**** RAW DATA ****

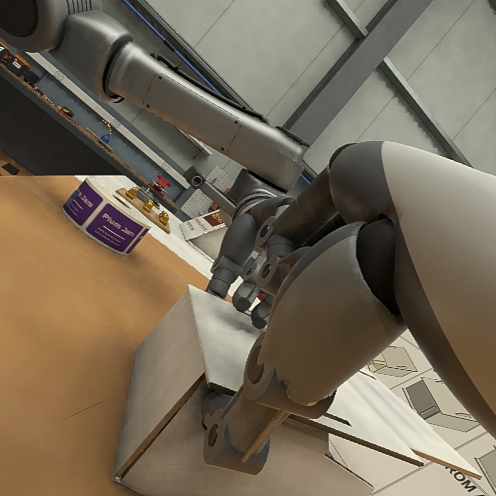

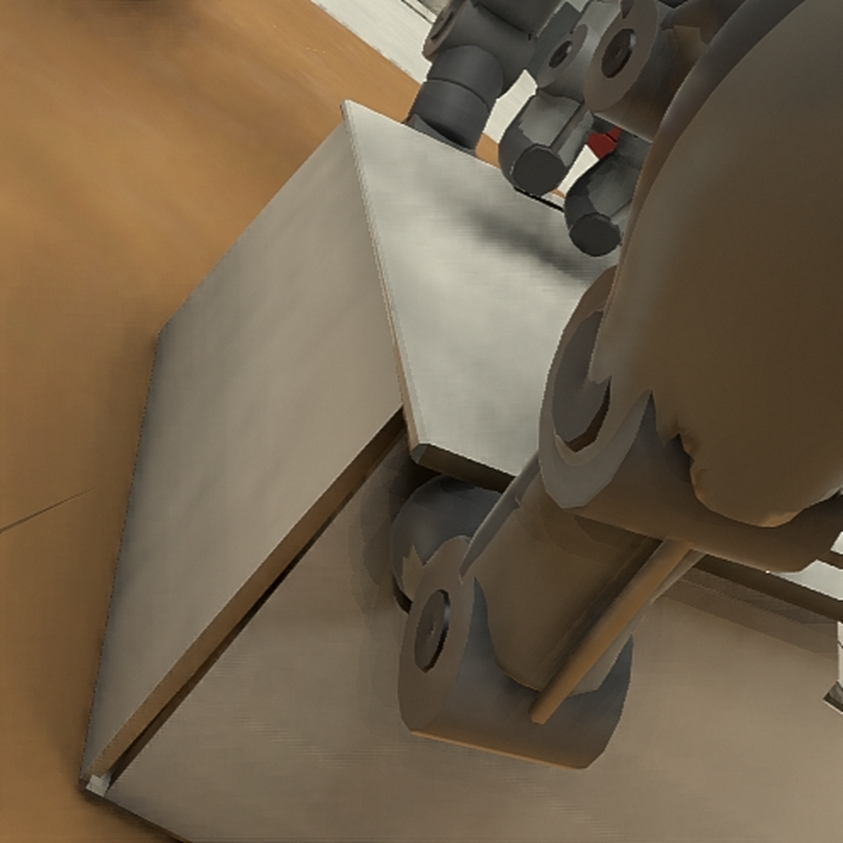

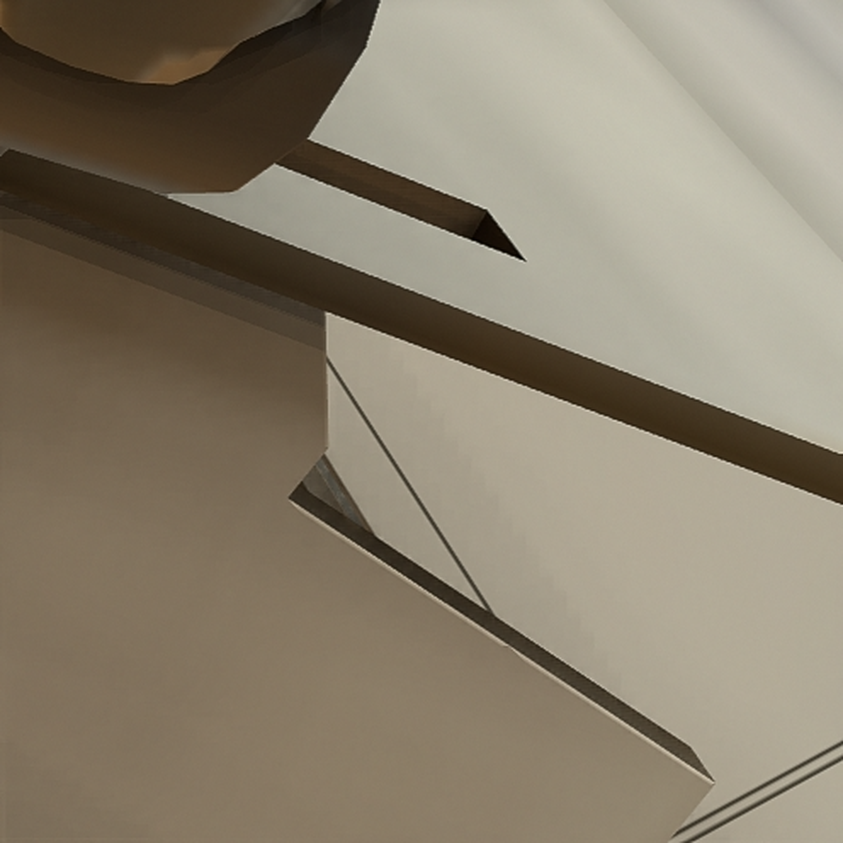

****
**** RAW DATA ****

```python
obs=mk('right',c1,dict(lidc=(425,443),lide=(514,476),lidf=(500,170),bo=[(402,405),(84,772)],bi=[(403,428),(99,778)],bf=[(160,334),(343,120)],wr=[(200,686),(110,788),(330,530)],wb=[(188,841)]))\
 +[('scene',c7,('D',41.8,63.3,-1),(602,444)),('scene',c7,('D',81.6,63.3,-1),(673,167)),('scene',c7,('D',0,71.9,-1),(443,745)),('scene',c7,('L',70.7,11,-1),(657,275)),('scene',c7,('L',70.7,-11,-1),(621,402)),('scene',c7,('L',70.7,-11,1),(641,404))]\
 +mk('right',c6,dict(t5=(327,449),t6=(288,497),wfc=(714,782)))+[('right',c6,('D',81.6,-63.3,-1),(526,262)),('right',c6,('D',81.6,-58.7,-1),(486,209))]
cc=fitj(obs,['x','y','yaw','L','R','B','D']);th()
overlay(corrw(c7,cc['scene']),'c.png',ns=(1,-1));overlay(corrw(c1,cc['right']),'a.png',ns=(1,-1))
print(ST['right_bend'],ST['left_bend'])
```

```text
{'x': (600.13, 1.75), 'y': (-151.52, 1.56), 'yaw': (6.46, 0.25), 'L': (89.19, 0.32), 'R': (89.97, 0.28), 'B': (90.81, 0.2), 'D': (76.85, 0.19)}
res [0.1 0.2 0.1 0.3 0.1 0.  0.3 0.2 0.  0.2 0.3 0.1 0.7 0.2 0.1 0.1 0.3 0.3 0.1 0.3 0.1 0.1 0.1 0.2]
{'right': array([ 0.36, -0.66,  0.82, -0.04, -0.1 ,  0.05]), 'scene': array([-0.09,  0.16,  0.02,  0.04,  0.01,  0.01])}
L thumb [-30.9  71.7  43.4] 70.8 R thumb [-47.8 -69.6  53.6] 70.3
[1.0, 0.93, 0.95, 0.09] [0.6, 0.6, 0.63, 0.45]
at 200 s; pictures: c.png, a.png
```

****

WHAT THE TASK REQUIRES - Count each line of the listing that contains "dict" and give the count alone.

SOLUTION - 2